At the same time most of the people in this area who have a high
level of expertise are working or related to one or other of the
companies involved in this technology. We have not been able to
solve that as quickly as we should have done, so I accept the
implicit rebuke in the question. We already have in post a senior
Home Office biometrics adviser from the private sector, and the
panel that we establish will be chaired by Sir David King, the
Government's Chief Scientific Adviser. It may be of interest today
that the first meeting of the group will be on 24 November, with
a programme of meetings organised over the coming months. The
group we expect to consist of ten people, five from outside the
UK, including technology experts, people with experience in the
acquisition of large-scale government biometric systems, and people
with a solid and respected academic background. That is the state
of affairs at the moment, but the point that you were making has
weight, and I think it might have been better if we could have
got it going a bit faster.
Q81 Mr Browne: I will not follow it up
because we are pressed for time. The Home Office say that 87%
of organisations, when research has been undertaken, intend to
check identity cards when they are introduced just visually, by
having a peer at them, in the same way as you might do now of
checking somebody's card or driving licence, for example, and
the concern that has been expressed, again, by this Committee
before I became a member of it, was that the more stringent, expensive
tests would then be left with the only one in six or one in seven
checks that will be done more formally and would actually run
all of these biometrics that are going to cost so much and make
these cards so much more sophisticated. Does that concern you,
that the cards will have a much greater capacity than will actually
be tested most of the time? Most of the time people will just
give them a glimpse and all of that capacity will be going to
waste?
Mr Clarke: Not really. I understand
the point, but it does not really give me concern, because I think
the use of the card will vary substantially according to the security
issues that you face. I can, for example, understand that if the
card were used to be your proof of identity opening a bank account,
for the sake of argument, or for going through a national border,
it might be used in a different way than for other applications.

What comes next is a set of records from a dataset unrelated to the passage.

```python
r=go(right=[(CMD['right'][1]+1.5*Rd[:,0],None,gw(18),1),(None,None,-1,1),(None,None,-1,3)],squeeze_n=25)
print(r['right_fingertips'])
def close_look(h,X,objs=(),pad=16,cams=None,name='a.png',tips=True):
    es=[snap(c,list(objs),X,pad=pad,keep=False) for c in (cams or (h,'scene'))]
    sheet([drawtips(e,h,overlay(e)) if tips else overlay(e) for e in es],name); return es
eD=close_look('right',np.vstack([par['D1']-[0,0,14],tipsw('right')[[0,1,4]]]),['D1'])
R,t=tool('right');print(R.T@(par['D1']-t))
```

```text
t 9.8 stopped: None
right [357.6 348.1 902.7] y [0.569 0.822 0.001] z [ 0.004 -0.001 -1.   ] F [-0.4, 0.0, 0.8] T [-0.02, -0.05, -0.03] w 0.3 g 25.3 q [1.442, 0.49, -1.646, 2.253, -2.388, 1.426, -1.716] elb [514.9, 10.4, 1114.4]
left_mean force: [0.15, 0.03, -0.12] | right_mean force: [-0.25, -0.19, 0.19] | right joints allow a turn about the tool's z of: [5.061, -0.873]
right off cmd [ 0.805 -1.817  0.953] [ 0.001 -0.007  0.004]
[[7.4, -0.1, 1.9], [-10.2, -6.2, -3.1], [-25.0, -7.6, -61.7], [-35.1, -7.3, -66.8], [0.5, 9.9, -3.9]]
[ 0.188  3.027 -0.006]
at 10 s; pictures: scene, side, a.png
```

I think the important thing is that the card should have the capacity
to be used at the top level of security for such moments as it
is used. I do not think there is a requirement that every use
of it would be at that top level. John, do you have anything you
would like to add on that particular point?
Sir John Gieve: I think the point
of the registering of the card is to offer a much better and more
rapid way of identifying yourself when you need to. Obviously,
for shop transactions or whatever, it will not be necessary, but
it may still be useful. It may still be useful to have a common
currency of ways of identifying yourself and a common set of cards,
even without the use of the biometrics.
Q82 Chairman: If I can just pursue that
briefly, as somebody who was involved in that report, what we
were told when we produced our report was that, unless cards are
checked to a higher level with some degree of frequency, the system
becomes more prone to fraud, because it is clearly much easier
to forge a card that is only used for visual identity. The Home
Office has never yet published its assumptions about what levels
of checking are necessary in order to make the system secure.

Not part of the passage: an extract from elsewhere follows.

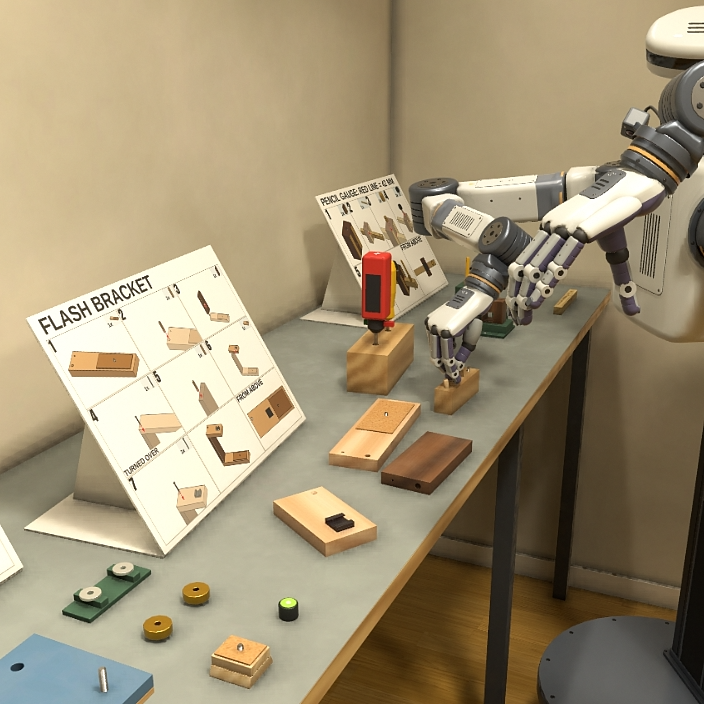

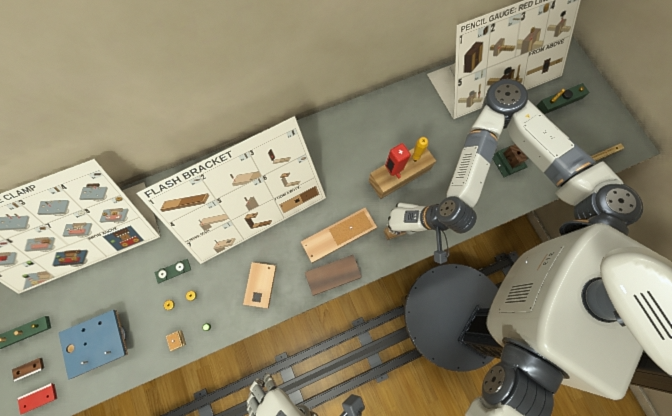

Can you assure us that you will publish those assumptions before
you move to any serious contractual commitments on procurement?
Sir John Gieve: I am not quite
sure what I am being asked to commit to there.

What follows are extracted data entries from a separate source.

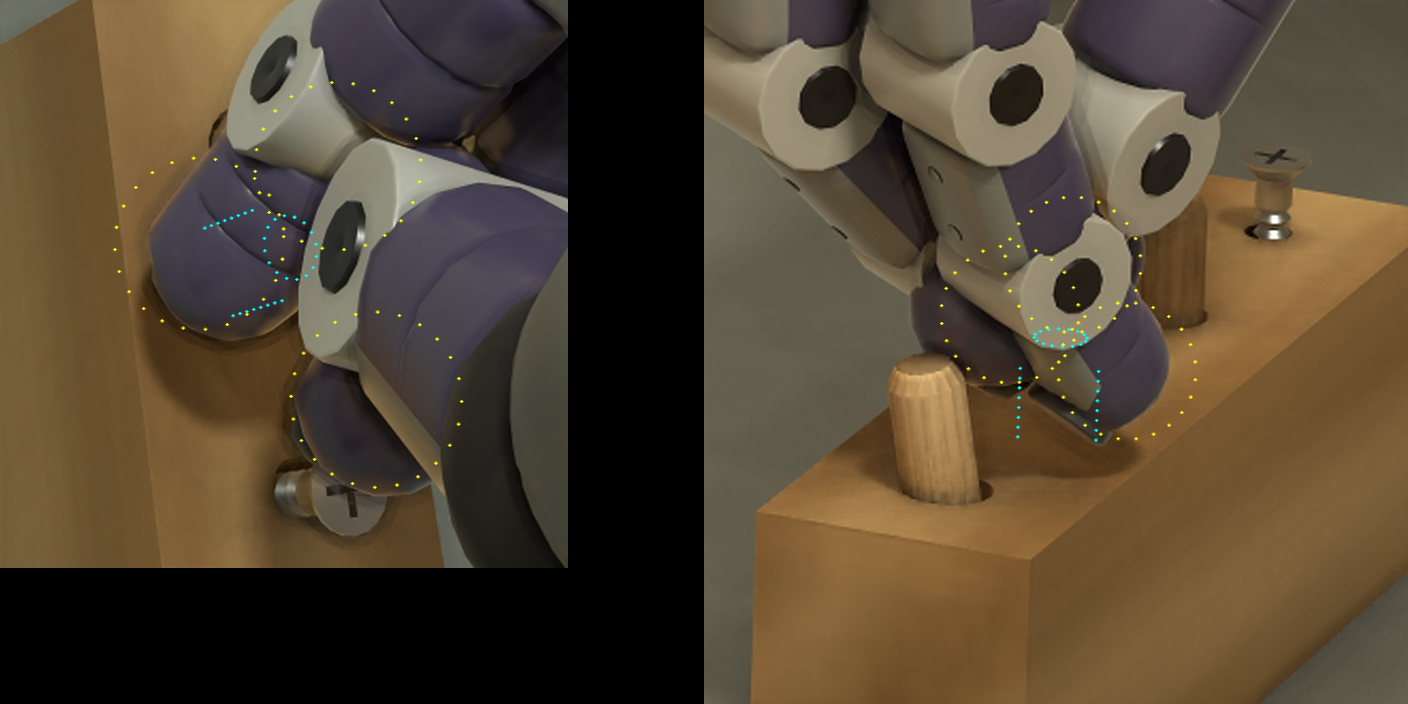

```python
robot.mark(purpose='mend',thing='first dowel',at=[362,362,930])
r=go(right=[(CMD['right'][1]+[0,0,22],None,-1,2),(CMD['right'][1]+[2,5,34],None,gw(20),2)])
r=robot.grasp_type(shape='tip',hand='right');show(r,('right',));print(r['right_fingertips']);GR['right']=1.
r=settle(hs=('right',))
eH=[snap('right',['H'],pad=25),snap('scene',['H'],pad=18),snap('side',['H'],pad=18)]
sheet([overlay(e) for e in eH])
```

Q83 Chairman: In non-technical terms,
if no card is ever checked against the central register for its
biometrics, it is perfectly clear the card becomes infinitely
forgeable, because you just make a piece of plastic with a name
and a face and something that looks like a chip on it. So all
cards will need at some point to be checked. What we were told
by the technical people that advised us is that you can work out
what is the minimum necessary level of serious checking of the
card to make the system fraud-proof. That is something which security
advisers, including your security advisers, must be telling you
about. All I am saying is can you promise to give the public that
information prior to making a serious contractual commitment on
the ID cards scheme?
Mr Clarke: I think we can. If
you take the two main issuing vehicles that we have discussed
at this stage, with the passport and with the Criminal Records
Bureau situation, both of those are the types of check, going
across borders and so on, where you would be using the card at
a high level of testability, I would expect, and in those circumstances
I do not think there will be major issues of this type, but I
am perfectly happy to say that, once we have got security advice
on this, we can let you have it.
Q84 Mr Browne: A final point on cost.
Many Members' principal objection to ID cards is a civil liberties
argument about shifting the balance of authority between the state
and the individual, but there is also concern on cost, not least
the opportunity cost of all of that money in the Home Office not
being spent on community policing and so on and so forth. The
Government does not seem to be pinned down on a specific projection
of cost. We have heard figures ranging from somewhere in the region
of £6 billion, which as far as I understand is roughly where
the Home Office sees it, rising up to £18 billion, which
is as I understand it a figure the Home Office rejects. As I also
understand it, the KPMG report on the costing methodology, of
which only the executive summary has been published rather than
the report in its entirety, I suppose might lead some people to
believe that the Home Office is concerned that the costs may grow
yet further still, and that may make it harder for the Home Office
to persuade parliament or the public at large that this scheme
is as attractive as it might appear to some people on first inspection.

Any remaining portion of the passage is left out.